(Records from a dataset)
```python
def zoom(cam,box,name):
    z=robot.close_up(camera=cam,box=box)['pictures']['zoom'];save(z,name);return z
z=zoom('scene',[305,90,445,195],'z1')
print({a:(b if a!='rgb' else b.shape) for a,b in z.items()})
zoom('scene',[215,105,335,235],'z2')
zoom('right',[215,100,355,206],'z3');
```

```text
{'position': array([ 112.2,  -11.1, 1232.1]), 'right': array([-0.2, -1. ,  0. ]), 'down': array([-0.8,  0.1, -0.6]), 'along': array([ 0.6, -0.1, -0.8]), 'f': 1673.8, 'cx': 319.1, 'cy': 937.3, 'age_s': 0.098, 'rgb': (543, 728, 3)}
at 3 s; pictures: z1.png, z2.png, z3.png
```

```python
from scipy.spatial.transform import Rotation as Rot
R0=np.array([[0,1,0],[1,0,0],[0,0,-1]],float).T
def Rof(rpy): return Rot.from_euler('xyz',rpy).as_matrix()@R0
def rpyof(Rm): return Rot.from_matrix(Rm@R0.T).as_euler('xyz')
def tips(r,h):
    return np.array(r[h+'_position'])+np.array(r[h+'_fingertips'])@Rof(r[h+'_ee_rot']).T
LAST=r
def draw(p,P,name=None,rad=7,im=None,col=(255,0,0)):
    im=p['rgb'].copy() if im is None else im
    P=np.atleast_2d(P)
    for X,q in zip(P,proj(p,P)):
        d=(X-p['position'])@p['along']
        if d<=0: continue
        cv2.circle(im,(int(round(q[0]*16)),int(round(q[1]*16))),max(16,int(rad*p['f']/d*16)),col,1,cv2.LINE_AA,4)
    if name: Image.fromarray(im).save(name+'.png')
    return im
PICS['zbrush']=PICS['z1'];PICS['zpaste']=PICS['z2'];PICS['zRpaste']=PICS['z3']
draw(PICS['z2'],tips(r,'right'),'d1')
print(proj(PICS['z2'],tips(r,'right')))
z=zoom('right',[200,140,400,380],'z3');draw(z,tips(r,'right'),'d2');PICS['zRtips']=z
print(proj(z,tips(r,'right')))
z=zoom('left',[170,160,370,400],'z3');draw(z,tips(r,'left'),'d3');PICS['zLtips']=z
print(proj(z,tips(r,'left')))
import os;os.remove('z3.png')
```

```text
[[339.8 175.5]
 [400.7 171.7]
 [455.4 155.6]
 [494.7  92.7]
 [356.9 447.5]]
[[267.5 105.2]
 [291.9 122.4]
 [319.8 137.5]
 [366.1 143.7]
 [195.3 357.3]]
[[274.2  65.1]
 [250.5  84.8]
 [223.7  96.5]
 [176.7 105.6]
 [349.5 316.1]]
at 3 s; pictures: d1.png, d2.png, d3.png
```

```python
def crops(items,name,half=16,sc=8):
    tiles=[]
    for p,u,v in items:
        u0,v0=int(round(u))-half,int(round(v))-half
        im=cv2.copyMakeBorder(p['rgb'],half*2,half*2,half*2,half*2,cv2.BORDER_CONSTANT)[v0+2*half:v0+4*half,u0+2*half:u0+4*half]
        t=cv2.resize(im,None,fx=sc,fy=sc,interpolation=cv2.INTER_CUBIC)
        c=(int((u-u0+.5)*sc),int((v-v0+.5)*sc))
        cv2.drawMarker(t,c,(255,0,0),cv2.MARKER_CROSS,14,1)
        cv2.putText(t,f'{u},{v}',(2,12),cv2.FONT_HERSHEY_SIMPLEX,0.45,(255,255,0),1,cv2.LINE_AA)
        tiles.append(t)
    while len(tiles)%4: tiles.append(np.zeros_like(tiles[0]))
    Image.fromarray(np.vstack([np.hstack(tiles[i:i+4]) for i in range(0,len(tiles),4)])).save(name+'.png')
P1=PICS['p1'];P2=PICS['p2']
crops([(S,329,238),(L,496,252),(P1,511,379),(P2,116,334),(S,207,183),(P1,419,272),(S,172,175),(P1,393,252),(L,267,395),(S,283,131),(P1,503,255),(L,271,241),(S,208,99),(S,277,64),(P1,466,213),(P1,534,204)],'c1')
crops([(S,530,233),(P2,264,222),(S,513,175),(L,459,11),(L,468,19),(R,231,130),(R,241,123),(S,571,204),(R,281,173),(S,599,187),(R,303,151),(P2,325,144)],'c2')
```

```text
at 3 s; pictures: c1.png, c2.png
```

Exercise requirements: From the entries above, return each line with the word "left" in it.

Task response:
z=zoom('left',[170,160,370,400],'z3');draw(z,tips(r,'left'),'d3');PICS['zLtips']=z
print(proj(z,tips(r,'left')))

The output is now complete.